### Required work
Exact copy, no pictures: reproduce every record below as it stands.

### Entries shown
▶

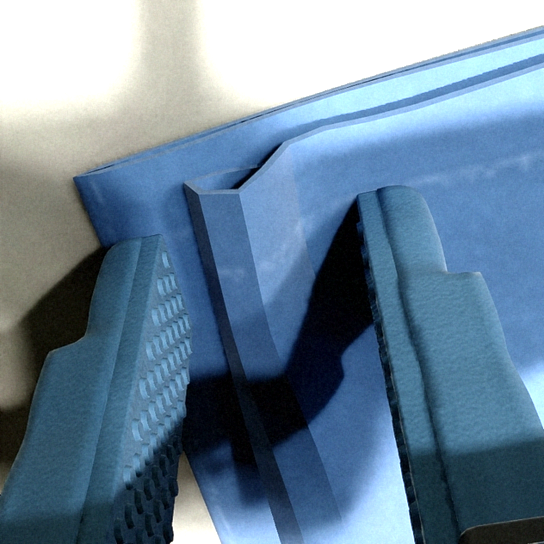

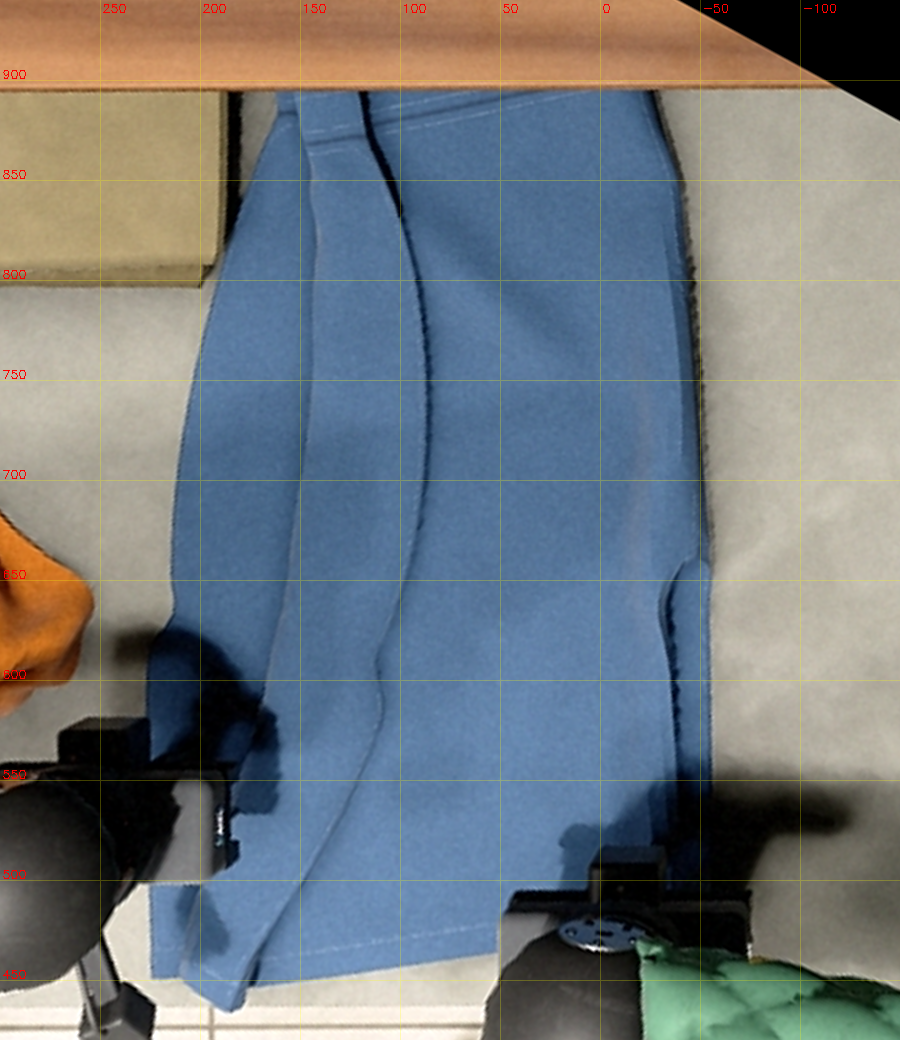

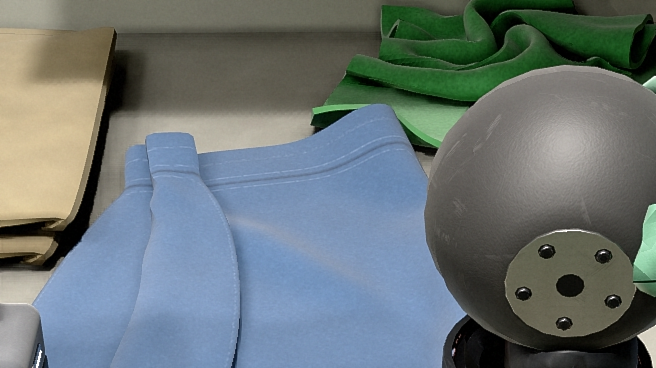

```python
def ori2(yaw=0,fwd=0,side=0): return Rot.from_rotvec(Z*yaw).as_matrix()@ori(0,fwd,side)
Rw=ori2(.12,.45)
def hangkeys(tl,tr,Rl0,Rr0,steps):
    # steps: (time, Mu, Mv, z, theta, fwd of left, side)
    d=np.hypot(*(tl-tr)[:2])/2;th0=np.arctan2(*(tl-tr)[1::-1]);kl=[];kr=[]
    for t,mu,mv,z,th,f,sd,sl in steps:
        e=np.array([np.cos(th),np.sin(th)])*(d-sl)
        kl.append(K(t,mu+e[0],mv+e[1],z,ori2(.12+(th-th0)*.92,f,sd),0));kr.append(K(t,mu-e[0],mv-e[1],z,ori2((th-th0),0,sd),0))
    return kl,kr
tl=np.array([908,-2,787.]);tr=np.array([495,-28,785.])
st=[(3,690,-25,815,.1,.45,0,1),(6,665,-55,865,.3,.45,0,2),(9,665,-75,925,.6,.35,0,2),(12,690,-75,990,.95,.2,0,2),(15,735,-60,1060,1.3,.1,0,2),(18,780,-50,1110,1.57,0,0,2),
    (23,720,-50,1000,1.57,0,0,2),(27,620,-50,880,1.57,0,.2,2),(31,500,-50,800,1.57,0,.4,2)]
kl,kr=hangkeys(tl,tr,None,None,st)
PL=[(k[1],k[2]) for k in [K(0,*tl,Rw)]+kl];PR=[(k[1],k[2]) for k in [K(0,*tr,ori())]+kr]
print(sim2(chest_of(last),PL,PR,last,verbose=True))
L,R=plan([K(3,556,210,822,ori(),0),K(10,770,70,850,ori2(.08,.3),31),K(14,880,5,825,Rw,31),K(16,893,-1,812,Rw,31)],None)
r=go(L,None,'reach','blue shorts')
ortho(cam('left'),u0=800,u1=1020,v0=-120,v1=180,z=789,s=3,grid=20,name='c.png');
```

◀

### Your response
```python
def ori2(yaw=0,fwd=0,side=0): return Rot.from_rotvec(Z*yaw).as_matrix()@ori(0,fwd,side)
Rw=ori2(.12,.45)
def hangkeys(tl,tr,Rl0,Rr0,steps):
    # steps: (time, Mu, Mv, z, theta, fwd of left, side)
    d=np.hypot(*(tl-tr)[:2])/2;th0=np.arctan2(*(tl-tr)[1::-1]);kl=[];kr=[]
    for t,mu,mv,z,th,f,sd,sl in steps:
        e=np.array([np.cos(th),np.sin(th)])*(d-sl)
        kl.append(K(t,mu+e[0],mv+e[1],z,ori2(.12+(th-th0)*.92,f,sd),0));kr.append(K(t,mu-e[0],mv-e[1],z,ori2((th-th0),0,sd),0))
    return kl,kr
tl=np.array([908,-2,787.]);tr=np.array([495,-28,785.])
st=[(3,690,-25,815,.1,.45,0,1),(6,665,-55,865,.3,.45,0,2),(9,665,-75,925,.6,.35,0,2),(12,690,-75,990,.95,.2,0,2),(15,735,-60,1060,1.3,.1,0,2),(18,780,-50,1110,1.57,0,0,2),
    (23,720,-50,1000,1.57,0,0,2),(27,620,-50,880,1.57,0,.2,2),(31,500,-50,800,1.57,0,.4,2)]
kl,kr=hangkeys(tl,tr,None,None,st)
PL=[(k[1],k[2]) for k in [K(0,*tl,Rw)]+kl];PR=[(k[1],k[2]) for k in [K(0,*tr,ori())]+kr]
print(sim2(chest_of(last),PL,PR,last,verbose=True))
L,R=plan([K(3,556,210,822,ori(),0),K(10,770,70,850,ori2(.08,.3),31),K(14,880,5,825,Rw,31),K(16,893,-1,812,Rw,31)],None)
r=go(L,None,'reach','blue shorts')
ortho(cam('left'),u0=800,u1=1020,v0=-120,v1=180,z=789,s=3,grid=20,name='c.png');
```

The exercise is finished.